We could try a route that follows artists who dare to use performance; those who, thanks to the echoes of aesthetic modernism, still believe in the validity of painting or sculpture; or those who have so much information to reveal that they need the heterogeneity of installation. Choosing a format that traces a chaotic route through the videos of the Biennale. Thereby talking about; Camille Henrot and her “Grosse fatigue”, Ed Atkins with “The Trick Brain”, Bouchra Kahili by way of “Words on Street”, the spectacular incursions of the artists in China’s pavilion into complacent digital animation, “History Zero” by Stefanos Tsivopoulos for the Greek pavilion, and Ryan Trecartin and his video-opera, “Not Yet Titled” as an exhausting dénouement of the curatorial line that occupies the spaces of the Arsenale. One could just give up trying to find a consequent line with which to elaborate a critical judgement based on the enumeration of works, artists, pavilions and countries. And stick with Trecartin and his sadistic “Not Yet Titled”, a sort of purgatory for the visitor. And for the critic. Locate ourselves in a dark room, with four videos that construct four separate spaces in which some visitors, taking advantage of the comfort of the display have a quick snooze, involuntarily practice the relational of a non-relational aesthetic.

Why Trecartin and not any other art project within the aesthetic overload of the Biennale? Because going back to the beginnings of this text, the artist (from the USA for those interested in provenance: born in 1981, for those who sympathise with the dodgy binomial of youth and creativity, in collaboration with Lizzie Fitch and others, for those who distrust the onomastics of the singular) supposes for the one writing this an Achilles heel: that of talking–or rather mentioning in passing- something that one doesn’t fully or in principle understand. Something that one neither approves of nor rejects. Something that isn’t easily assimilated if one leaves aside the oblique of “like/don’t like”.

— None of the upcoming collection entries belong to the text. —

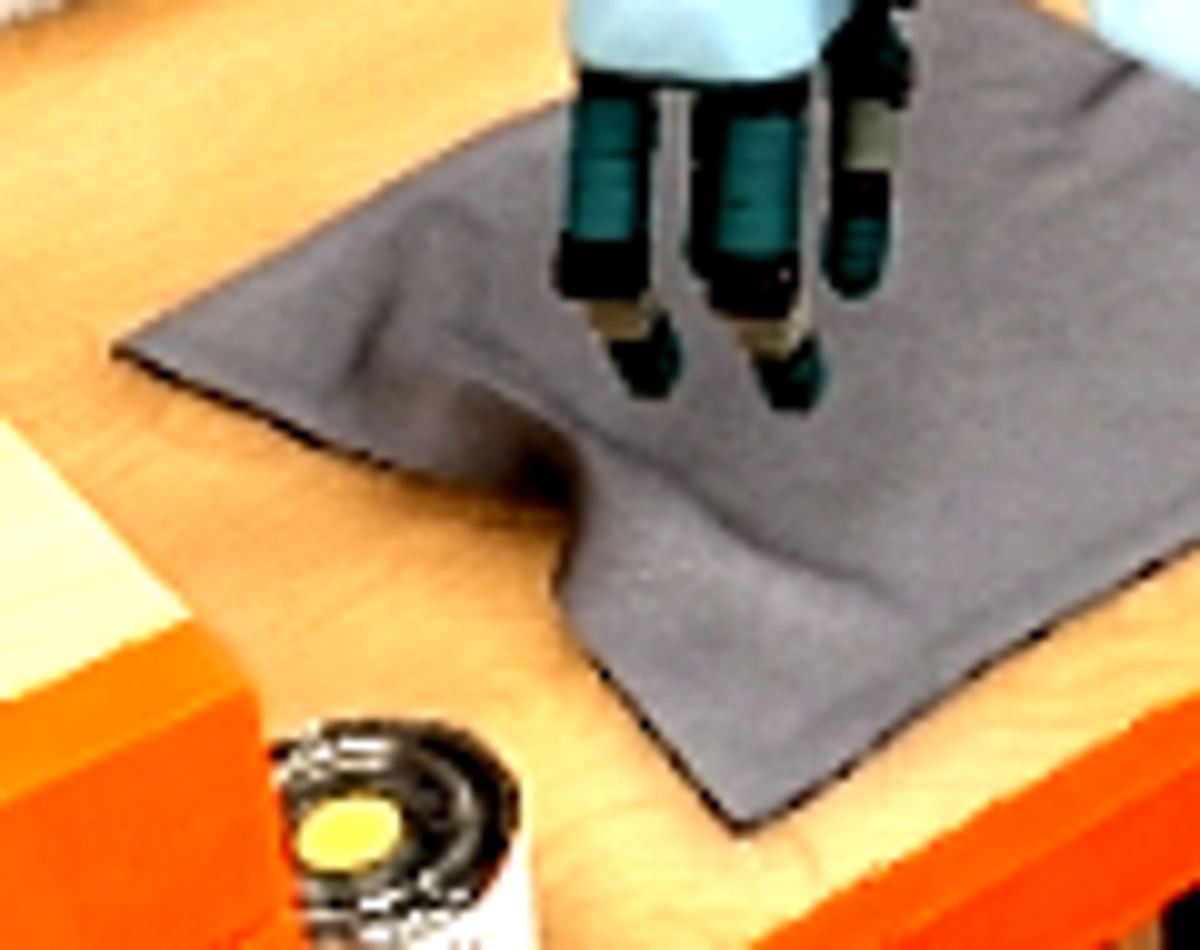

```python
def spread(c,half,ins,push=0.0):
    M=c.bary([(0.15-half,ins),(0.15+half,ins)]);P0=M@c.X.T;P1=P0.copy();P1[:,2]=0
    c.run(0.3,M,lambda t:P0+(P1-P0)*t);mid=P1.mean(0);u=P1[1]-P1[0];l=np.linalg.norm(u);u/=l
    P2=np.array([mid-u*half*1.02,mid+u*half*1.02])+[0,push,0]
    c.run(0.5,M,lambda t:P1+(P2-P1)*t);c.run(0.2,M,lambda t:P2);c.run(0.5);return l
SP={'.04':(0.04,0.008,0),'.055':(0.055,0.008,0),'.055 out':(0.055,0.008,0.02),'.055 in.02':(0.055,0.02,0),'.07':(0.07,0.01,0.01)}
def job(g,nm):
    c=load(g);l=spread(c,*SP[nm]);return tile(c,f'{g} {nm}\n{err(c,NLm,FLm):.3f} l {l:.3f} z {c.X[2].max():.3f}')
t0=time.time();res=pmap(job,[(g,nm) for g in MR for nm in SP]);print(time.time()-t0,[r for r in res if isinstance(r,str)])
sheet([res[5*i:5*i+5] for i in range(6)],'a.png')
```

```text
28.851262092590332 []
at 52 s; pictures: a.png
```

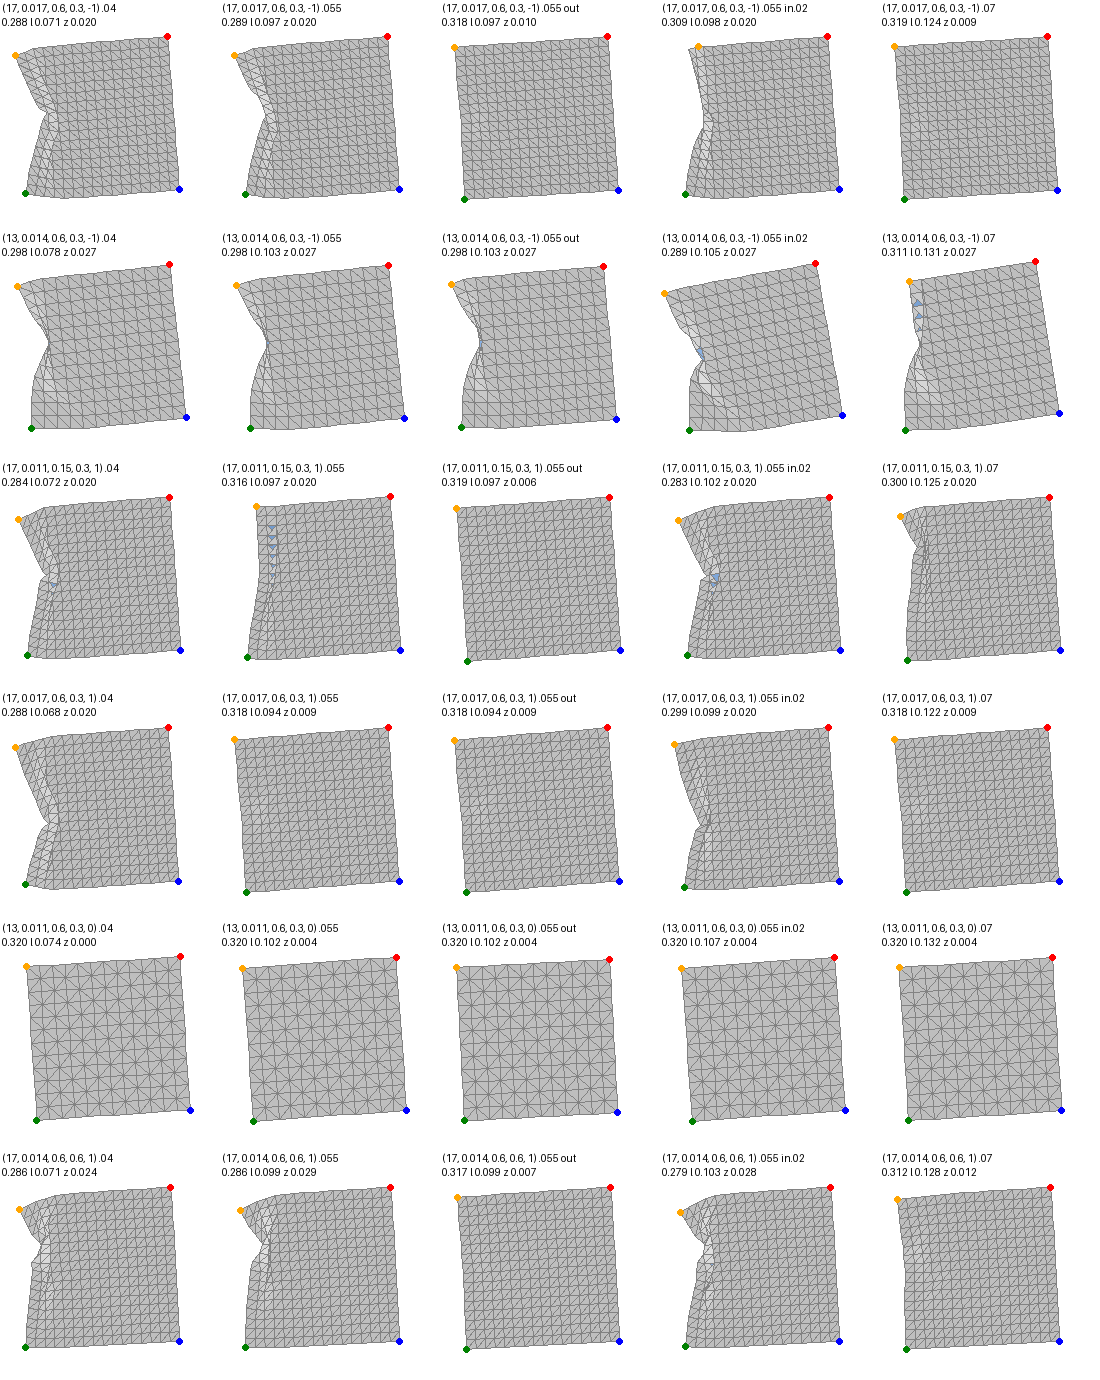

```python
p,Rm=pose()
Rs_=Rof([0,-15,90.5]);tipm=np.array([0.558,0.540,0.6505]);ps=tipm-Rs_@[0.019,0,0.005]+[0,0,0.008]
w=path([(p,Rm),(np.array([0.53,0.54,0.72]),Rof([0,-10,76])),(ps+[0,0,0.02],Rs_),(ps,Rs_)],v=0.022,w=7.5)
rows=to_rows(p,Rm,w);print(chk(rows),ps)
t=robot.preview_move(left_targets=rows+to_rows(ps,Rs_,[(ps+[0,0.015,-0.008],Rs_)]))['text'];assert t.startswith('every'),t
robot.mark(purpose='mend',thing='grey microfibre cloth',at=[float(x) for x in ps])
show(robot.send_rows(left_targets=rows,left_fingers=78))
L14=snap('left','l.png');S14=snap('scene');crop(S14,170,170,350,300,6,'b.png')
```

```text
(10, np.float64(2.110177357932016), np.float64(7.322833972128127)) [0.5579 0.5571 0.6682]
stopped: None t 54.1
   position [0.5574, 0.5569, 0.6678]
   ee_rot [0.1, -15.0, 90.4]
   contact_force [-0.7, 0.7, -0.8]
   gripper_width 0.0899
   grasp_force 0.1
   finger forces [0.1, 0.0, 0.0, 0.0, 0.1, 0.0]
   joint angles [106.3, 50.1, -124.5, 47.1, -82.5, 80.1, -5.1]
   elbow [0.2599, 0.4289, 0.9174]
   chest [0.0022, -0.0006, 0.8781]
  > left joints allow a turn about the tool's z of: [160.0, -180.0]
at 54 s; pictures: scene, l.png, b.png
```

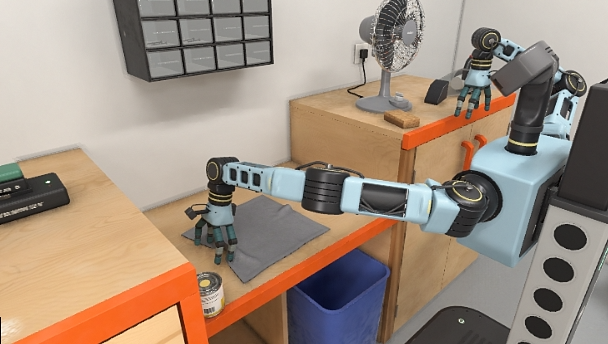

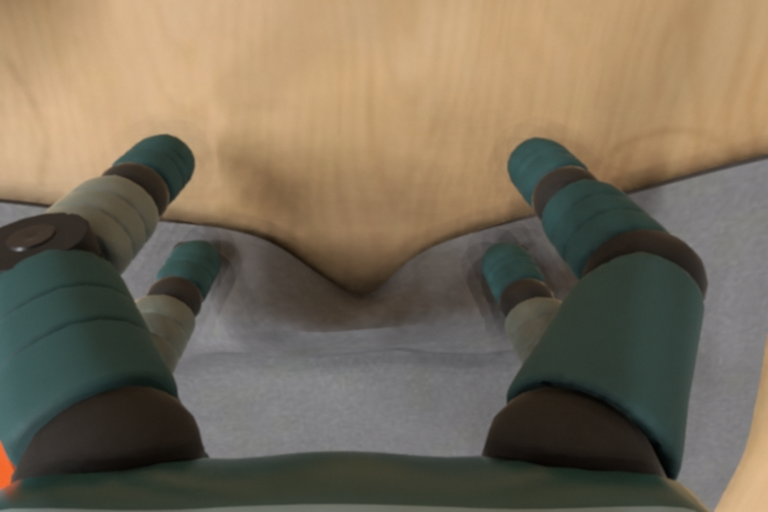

“Not Yet Titled” is described within curatorial policies, as sculptural theatre, as a survey of the sensationalism of television, as hysterical realism, as an x-ray of the contemporary life of a shopping centre and the superficiality of relationships in the digital bubble. Three of the videos that construct this opera, that is not just audio-visual, one supposes are aesthetically akin to Trecartin’s usual work, marked by a chromatically and auditory saturated, impatient, adolescent madness. The irritating screams of the protagonists, the excess makeup and fluoride, the identity transvestism, the uncomfortable framings that bewilder the spectator, the forcefulness of the highly substantial, banal phrases. The fourth, a rara avis dominated by a nocturnal vision, flirts with “reality” only in appearance through the adventures of various adolescents. The temporally lysergic zone with which Trecartin occupies the Biennale, manages, or at least awakens, the alienation of the spectator – and the critic- who endeavours to find out what all this atrezzo is about, or does so dozing in the overload, in order with a bit of resolve, to move onto something else with the sensation that there are still projects that remain illegible even with the reasoned practice of knowledge.